Concilium

[./..] As the moral-theological tradition teaches, moral judgments are situated in concrete histories and traditions. Understanding, too, is necessarily historical, contextual, and experiential. The names and images of God found in the tradition must be examined, potentially critiqued, potentially contested, and reinterpreted, as Derrida argues in his works that I take to establish a critical hermeneutics.[15] Ultimately, no name or image can capture God, nor should that even be the goal of theology. Instead, language is the human way of interpreting one’s unique and existential freedom-in-relation, creating a web of belonging to forbearers in faith, one’s chosen kin. These include the witnesses of the Son of Man whom God chose as his Son, and whom God chose to become akin to every human. Critical political ethics reminds theological ethics (if not all ethics) that empire imageries—of the sovereign leader within a nation, or the empire nation among all nations—stand opposed to the images of those who have been morally injured by practices and structures of exclusion, racism, poverty, oppression, and isolation. Attesting to God’s special bonds with humans in history, Christian theology is reminded of the ongoing history of violence, domination, and exploitation of land and peoples: children, women, and men who are forced to succumb to those who enforce their violence as a political, if not theological right, without ever being blamed or held accountable. Learning from this history, critical political ethics is not only reflective and critical in view of moral practices. It is also constructive and creative. It seeks in the practices models of freedom that allow agents to break free from oppression, or conformity and complicity with institutional arrangement that constitute exploitation and oppression. In other words: it seeks models that show how engagement for liberation, solidarity, and justice is possible and effective.[16] Critical political ethics contributes to change by listening to the experiences and by imagining new, effective practices, new structures of social action, and potentially new institutional governance structures that are liberating rather than cementing the existing asymmetries between individuals, groups, and nations, together with the people who are most affected by the current structural sins, against humans, animals, and the earth,

Critical political ethics, it seems to me, is needed more than ever today. As theological ethics, it provides sources for political-ethical reasoning that point beyond the reified world. Claiming that the political is always and necessarily personal (though not necessarily private), critical political ethics takes the vulnerable agent as its starting point, and the (morally) injured at the normative center of its ethics. Critical political ethics is not naïve, and looking at the history of Christianity, it acknowledges that justice requires struggles. These struggles require the learning of courage, perseverance, and motivation in the midst of futility, as Camus’ ethics demonstrates so clearly. It requires the deliberate formation and internalization of political virtues, such as compassion (Anteilnahme) and solidarity, and the sensitization for injustice. As Christian ethics, critical political ethics has the experience and the means to foster these political virtues that enable individuals and groups to engage in concrete actions and practices. It seeks to contribute to the development a new habitus of response-ability, formed through the experiences of social, political actions, critically reflected upon in ethical scholarship. Like the theologians of the last third of the 20th century, i.e. political, liberation, feminist and mujerista and womanist, black, postcolonial, and decolonial theologies, took theology to the streets, critical political ethics is connected to the social movements, which it accompanies in critical solidarity. It is an ethics of and for the weekdays: the days of responses to moral injuries, suffering, and often death. Theologians and clergy often linger happily in the vicinity of political power. It must go out into the rubble of the streets, linger among the people whose dreams are being shattered again and again. 

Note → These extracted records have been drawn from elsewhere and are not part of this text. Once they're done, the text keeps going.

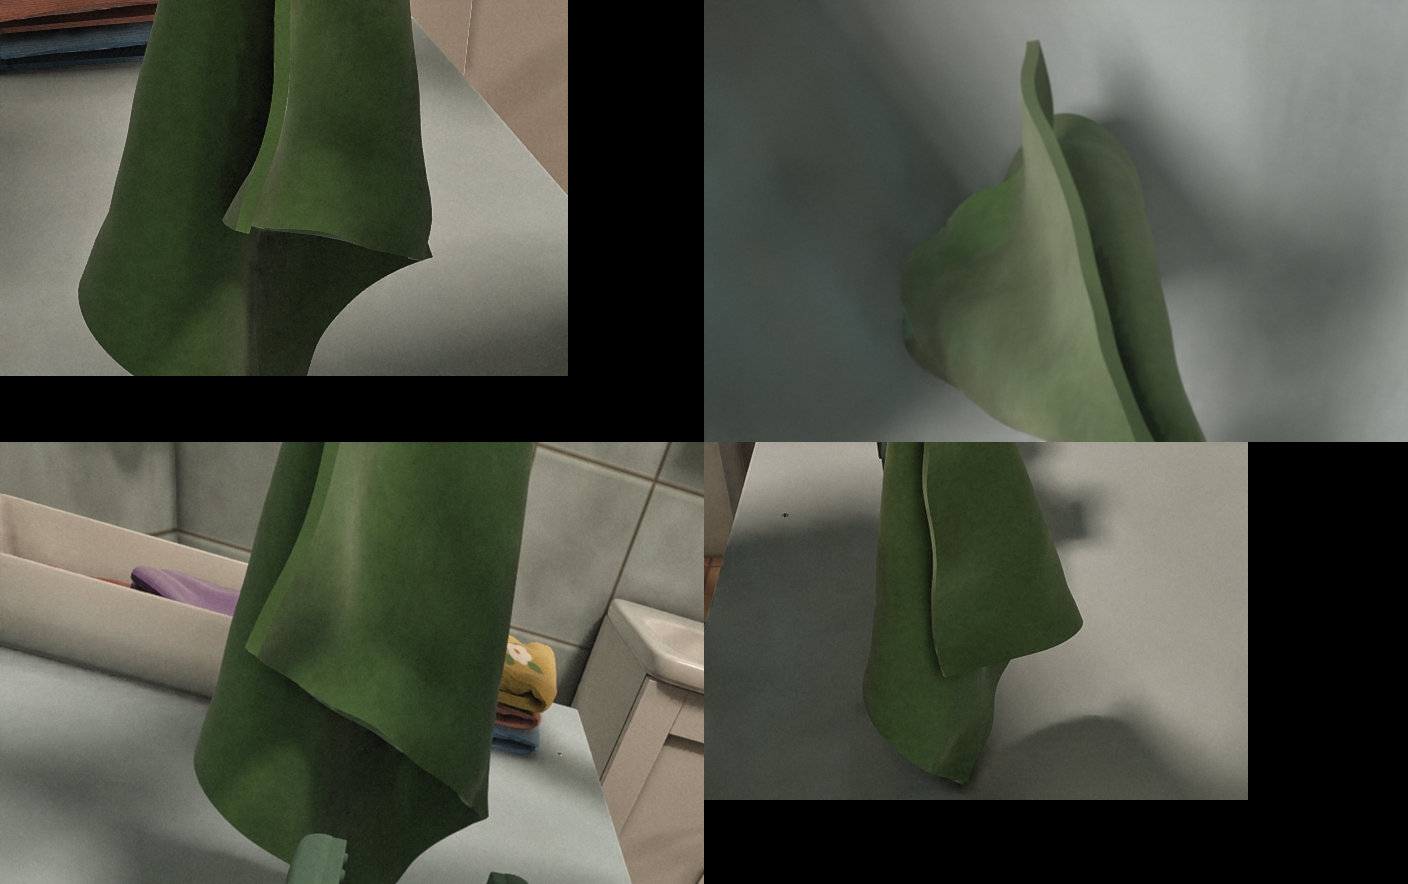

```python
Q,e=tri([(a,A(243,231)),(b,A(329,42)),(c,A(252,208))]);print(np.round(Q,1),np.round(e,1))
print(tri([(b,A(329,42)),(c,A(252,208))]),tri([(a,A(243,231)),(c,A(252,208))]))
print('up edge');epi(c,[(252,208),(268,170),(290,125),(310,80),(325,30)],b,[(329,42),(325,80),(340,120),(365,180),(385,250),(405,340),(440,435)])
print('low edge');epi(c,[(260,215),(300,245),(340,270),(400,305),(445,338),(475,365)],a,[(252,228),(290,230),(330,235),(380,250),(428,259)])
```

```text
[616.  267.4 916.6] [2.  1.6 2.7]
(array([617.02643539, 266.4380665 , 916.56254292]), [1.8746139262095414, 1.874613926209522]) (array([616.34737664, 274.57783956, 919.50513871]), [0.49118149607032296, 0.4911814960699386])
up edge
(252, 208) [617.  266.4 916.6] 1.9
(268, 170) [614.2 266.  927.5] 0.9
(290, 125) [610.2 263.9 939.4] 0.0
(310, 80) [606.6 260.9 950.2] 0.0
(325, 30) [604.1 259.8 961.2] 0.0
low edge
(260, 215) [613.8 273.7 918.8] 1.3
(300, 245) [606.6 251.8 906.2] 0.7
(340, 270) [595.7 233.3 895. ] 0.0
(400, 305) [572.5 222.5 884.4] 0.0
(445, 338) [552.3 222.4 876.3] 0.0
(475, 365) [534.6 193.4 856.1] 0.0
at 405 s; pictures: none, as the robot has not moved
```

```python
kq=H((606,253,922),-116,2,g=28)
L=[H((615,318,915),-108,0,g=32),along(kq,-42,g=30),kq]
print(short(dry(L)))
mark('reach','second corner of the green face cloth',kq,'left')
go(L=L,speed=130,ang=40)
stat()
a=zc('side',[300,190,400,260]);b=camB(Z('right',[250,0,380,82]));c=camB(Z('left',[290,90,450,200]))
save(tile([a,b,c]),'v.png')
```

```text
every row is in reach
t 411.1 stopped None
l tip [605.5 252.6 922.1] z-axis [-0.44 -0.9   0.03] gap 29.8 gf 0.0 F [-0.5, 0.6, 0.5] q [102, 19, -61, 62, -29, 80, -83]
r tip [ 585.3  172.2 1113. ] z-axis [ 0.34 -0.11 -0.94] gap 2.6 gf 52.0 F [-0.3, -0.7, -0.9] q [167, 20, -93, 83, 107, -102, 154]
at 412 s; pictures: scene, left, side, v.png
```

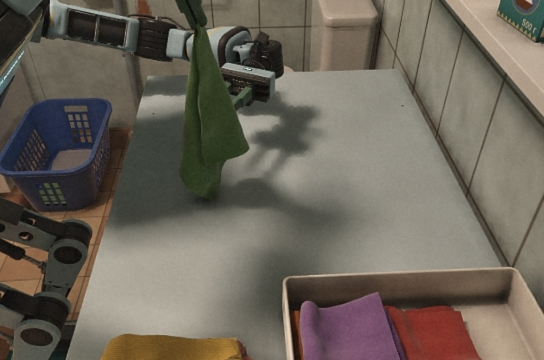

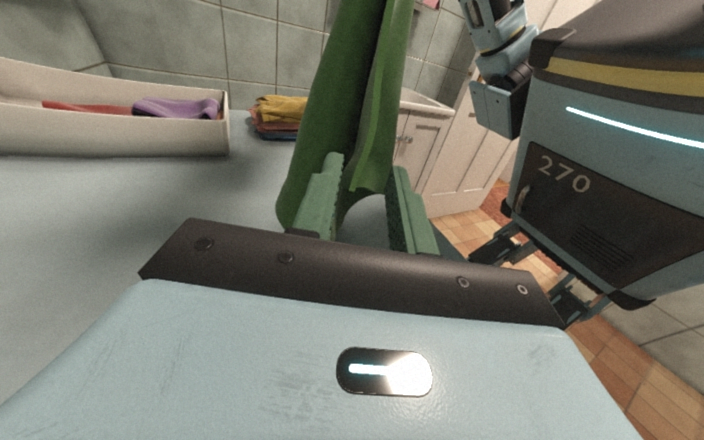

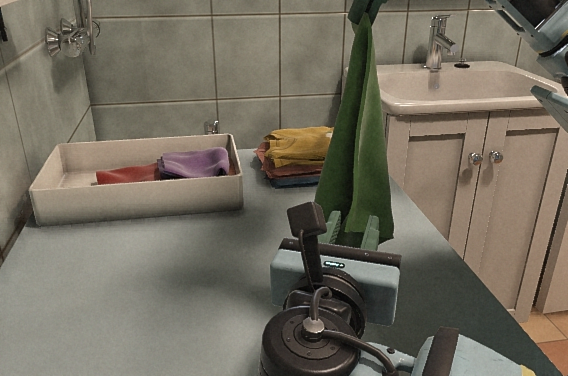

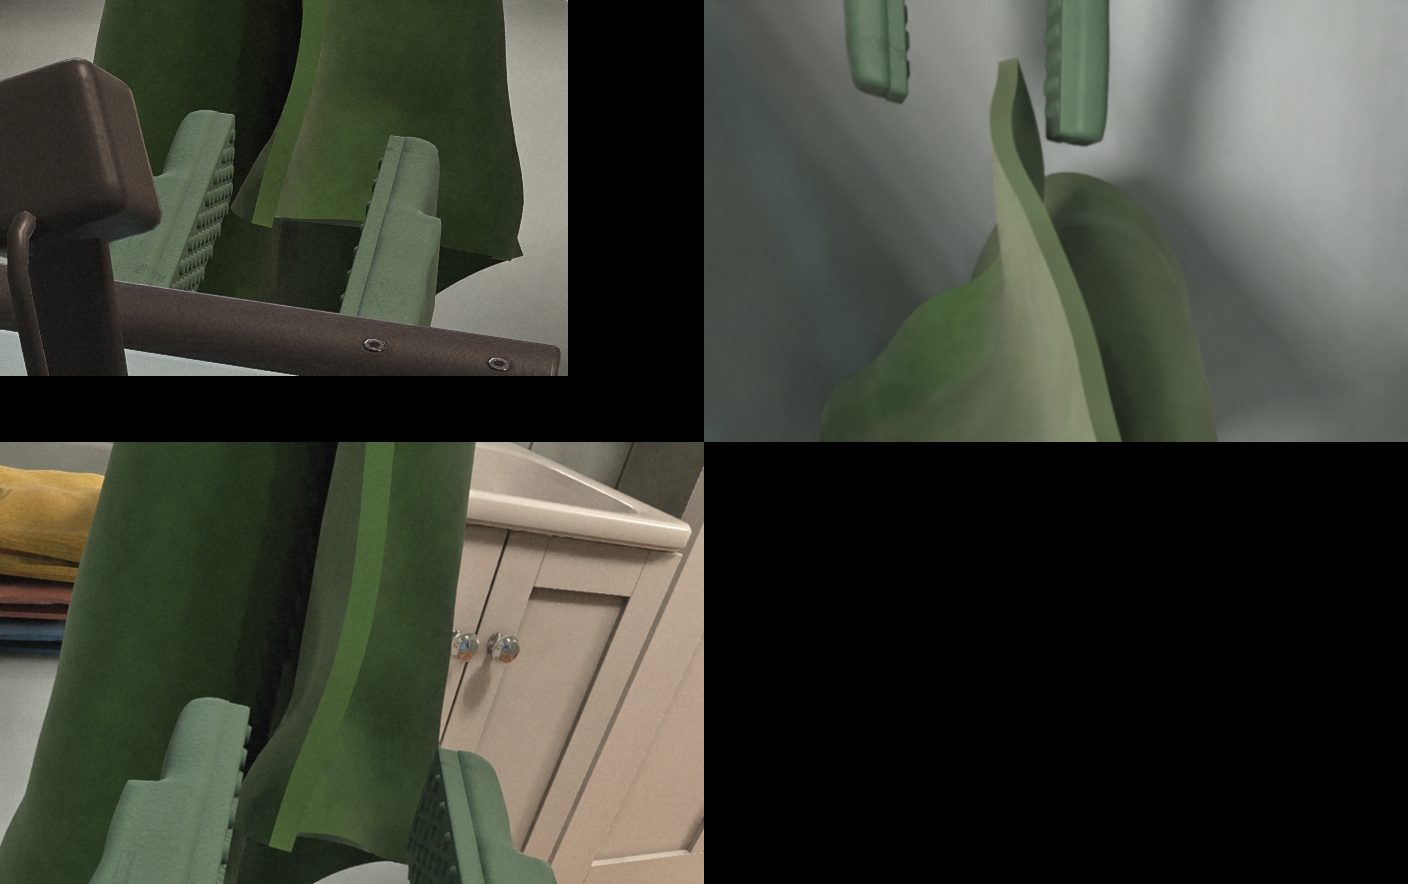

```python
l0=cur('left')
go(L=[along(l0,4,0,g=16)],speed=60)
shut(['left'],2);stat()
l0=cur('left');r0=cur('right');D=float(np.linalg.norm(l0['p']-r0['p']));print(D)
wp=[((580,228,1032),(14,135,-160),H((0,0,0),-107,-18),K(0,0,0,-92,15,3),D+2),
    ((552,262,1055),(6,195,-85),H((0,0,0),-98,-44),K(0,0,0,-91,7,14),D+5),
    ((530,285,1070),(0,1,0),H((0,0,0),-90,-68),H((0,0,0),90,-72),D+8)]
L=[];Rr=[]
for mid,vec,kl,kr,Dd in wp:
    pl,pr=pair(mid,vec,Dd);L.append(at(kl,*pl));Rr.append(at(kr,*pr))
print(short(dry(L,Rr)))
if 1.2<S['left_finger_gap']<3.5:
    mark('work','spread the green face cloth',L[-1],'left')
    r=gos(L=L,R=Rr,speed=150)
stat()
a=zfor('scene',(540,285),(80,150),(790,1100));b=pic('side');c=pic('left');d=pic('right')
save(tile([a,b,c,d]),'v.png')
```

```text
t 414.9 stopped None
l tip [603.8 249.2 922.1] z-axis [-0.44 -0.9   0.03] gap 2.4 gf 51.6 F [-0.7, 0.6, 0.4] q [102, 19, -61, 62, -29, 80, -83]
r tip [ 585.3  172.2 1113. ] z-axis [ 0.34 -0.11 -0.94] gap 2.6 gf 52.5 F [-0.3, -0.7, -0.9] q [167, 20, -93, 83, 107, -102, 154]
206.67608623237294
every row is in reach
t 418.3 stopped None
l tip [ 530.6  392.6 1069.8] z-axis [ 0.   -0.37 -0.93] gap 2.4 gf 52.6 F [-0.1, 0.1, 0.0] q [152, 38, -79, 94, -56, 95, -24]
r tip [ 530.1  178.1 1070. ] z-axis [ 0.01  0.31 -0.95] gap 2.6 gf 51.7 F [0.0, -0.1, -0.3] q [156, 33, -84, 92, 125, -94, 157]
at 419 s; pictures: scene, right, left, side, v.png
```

Like its kin, the theologians and clergy who have for decades acted in the midst of those on the dark side of the current world disorder, Western theologians and ethicists must not only act; they must themselves unlearn the language and habitus of coloniality, seeking their own response to the alienated, vision-less, individualized people who are also deprived of their own happiness by the global disorder. Like addicts to consumption, they stumble from promise to promise, and from crisis to crisis, often with no expectation that life can have a deeper meaning than consumption and conformity. Theologians and clergy in the West must attend to them to foster personal, social, and political transformation. Critical political ethics cannot discern one response but rather, it will generate multiple responses to the moral crises of our time. Furthermore, ethics cannot offer the answer to “the” meaning of human existence, because this is the task of freedom that every human being is endowed with. But Christian ethics can continue to tell the story of past human experiences and past interpretations of God which point to a future that is yet to come. These stories do not mirror the passive, obedient recipients of God’s word but the active witnesses of faith. Many witnesses of faith refused to choose between the love of God and the love of humans. Even the central symbol of female submission and obedience in Western Catholicism, Mary, invoked Hannah’s song right after the Annunciation, remembering her trust in God who will throw the powerful from their throne, and for this she is loved by millions of Catholics who pray in her name (1 Sam 2:1-10; Luke 1:46-56). 

In light of this biblical and theological tradition, the critique of domination and theo-political authoritarianism must include the Catholic Church. Like any institution, it is not exempt from human fallibility and the sin of self-love, love of power and domination. My approach is therefore critical in two ways: it is critical of any political theory that legitimizes power over others by invoking the name of God, and of any theology that justifies violence and injustice in the name of the sacred power of the Church or, in fact, any religion. Instead, critical political ethics is bound to remember the God who regards the pain of others as her own pain, creating a bond of care that enables humans to trust rather than fear God. This bond breaks the chains, liberating humans to explore their finite, fragile, yet creative freedom together with others. Indeed, this bond does not force moral agents to dismiss their agency, nor violates it their freedom rights. Quite to the contrary, it is a bond that empowers humans to struggle with and for others, for liberation and justice.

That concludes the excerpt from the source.